Выбрать главу

Немудрено, что даже в статье, опубликованной в журнале официальных китайских профсоюзов, говорилось: «В раннекапиталистических обществах были широко распространены подавление основных прав рабочих и контроль за ними. Сегодня подобная практика почти полностью исчезла и существует только в социалистических (!!! — В. Б.) cтранах — таких, как наша».

В 2001 г. зарегистрировано более 1 млн. несчастных случаев на производстве (сравнительно с 2000 г. — рост на 20%), в т. ч. более 100 тыс. — со смертельным исходом (рост на 10,4%). В Китае добывается 25% мирового угля, но происходит 80% мировых несчастных случаев в шахтах со смертельным исходом. Ежегодно гибнут 5–6 тыс. шахтеров, в 2002 г., по предварительным подсчетам — 10 тыс. — печальный рекорд.

С началом «политики реконструкции» в 1997 г. по официальной статистике уволено 11,5 млн. рабочих, в 1998 г. — 8,9 млн., в каждом последующем году — по 5–6 млн. До 2010 г. государственные предприятия, чтобы стать конкурентоспособными, должны уволить еще 25–40 млн. человек.

Массовые увольнения привели в 2001–2002 гг. к взрывам пролетарской борьбы в традиционных промышленных центрах Северо-Восточного Китая — Дацзыне (где поднялись нефтяники), Ляоюане (металлурги), Фушане (шахтеры). Протестующие против увольнений пролетарии выходили на дикие демонстрации, блокировали, а иногда и захватывали здания местной администрации, перекрывали улицы, шоссе и железные дороги. Перед китайской буржуазией вновь возник грозный призрак пролетарской классовой борьбы, борьбы, презирающей буржуазную легальность и ставящей право на жизнь выше права собственности [см. 232, с. 133–134].

В китайском пролетариате зреют гроздья гнева. Китайский автор Хэ Цинлянь обнаруживает «невероятное возмущение в обществе социальной несправедливостью» [цит. по: 129, с. 218]. Слова «эксплуатируемый», «класс» и «наемный рабочий» используются рабочими для характеристики своего положения. Очень многие среди уволенных с работы «настроены резко против тех, кто находится у власти, считая, что это — богатые люди, люди, у которых есть деньги», они надеются, что будет начато «массовое социальное движение, и хотели бы, чтобы им выпал случай излить свое недовольство, сорвать на ком-нибудь свою злобу» [цит. по: 129, с. 161].

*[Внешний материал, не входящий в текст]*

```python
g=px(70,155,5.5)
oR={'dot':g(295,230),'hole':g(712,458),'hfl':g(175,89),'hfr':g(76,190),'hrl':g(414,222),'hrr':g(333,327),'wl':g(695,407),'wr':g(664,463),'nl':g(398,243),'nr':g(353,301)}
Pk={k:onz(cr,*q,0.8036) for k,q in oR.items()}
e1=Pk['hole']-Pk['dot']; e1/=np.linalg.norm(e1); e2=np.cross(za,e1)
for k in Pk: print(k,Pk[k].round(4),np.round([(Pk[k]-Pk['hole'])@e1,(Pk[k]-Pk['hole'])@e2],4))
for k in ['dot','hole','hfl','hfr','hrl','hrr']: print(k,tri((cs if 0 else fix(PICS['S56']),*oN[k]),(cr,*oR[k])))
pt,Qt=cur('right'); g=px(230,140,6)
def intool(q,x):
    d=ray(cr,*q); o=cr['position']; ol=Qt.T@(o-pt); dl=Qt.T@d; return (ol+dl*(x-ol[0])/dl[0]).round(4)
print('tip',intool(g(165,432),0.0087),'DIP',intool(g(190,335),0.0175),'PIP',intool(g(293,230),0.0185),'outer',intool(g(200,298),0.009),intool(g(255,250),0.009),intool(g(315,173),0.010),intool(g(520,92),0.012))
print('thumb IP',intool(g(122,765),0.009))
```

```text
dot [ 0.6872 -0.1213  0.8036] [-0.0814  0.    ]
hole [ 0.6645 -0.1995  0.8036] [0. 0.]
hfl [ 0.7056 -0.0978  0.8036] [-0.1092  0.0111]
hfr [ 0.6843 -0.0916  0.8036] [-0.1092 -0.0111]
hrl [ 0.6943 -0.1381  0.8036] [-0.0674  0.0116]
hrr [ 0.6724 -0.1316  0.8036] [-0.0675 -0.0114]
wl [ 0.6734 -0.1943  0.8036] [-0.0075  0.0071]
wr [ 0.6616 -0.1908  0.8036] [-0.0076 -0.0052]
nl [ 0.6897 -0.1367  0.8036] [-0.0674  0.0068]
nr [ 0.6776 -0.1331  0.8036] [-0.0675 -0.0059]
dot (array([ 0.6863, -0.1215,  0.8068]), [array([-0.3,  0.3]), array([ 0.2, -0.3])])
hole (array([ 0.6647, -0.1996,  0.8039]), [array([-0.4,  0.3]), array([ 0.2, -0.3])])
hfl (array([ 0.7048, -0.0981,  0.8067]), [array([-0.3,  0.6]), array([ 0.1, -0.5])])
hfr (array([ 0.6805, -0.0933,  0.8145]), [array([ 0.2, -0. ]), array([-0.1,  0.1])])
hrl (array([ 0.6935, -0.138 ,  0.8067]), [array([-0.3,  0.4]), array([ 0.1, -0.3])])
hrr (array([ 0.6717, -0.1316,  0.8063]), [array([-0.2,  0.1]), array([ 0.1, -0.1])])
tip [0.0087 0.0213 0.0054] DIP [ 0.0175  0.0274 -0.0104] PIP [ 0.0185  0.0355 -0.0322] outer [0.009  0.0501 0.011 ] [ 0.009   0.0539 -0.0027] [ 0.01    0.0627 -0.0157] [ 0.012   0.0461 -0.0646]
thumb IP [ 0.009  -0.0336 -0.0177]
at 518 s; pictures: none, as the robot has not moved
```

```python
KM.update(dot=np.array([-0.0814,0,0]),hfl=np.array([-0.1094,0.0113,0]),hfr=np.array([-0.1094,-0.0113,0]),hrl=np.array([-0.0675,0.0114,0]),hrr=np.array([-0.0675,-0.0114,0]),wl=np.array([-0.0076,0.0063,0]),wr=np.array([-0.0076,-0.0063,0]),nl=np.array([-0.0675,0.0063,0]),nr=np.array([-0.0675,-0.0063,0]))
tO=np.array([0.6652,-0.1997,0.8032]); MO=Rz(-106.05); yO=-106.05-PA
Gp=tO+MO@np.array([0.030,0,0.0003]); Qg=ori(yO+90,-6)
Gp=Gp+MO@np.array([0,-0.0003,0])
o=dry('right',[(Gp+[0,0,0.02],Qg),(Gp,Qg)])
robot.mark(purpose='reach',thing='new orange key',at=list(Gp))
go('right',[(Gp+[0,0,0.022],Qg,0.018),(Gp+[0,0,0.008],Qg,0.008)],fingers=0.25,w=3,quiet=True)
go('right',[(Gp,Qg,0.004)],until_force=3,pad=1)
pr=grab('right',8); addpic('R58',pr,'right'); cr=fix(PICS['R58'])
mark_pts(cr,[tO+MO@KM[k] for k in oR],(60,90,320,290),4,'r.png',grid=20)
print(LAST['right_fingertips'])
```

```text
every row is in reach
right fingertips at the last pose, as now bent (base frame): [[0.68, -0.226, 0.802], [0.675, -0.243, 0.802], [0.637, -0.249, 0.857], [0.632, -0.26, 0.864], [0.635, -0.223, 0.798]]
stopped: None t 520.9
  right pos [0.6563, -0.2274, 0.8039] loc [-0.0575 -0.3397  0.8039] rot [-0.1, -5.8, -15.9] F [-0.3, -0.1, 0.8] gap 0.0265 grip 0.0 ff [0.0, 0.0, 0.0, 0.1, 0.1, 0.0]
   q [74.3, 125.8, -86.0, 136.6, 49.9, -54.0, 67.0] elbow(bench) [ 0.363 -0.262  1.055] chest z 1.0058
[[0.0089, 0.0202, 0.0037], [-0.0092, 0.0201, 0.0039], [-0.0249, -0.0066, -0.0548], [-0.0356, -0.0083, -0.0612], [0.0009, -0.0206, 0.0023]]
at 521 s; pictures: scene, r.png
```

«В пролетарской песне поется:

«Я вкалывал всю мою жизнь на эту партию. А теперь, когда я на пенсии, у меня нет ничего. Они же говорят мне: пусть тебя кормят твои дети. А детей моих, одного за другим, выбрасывают с работы»

[цит. по: 129, с. 218–219].

А вот как поется от имени классового врага — «коммунистической» буржуазии, в которую превратилась вчерашняя неоазиатская бюрократия:

«В 50-х мы народу помогали, В 60-х мы его критиковали, В 70-х мы его обманывали, В 80-х мы друг на друге катались, В 90-х мы „убиваем“ любого встречного и поперечного».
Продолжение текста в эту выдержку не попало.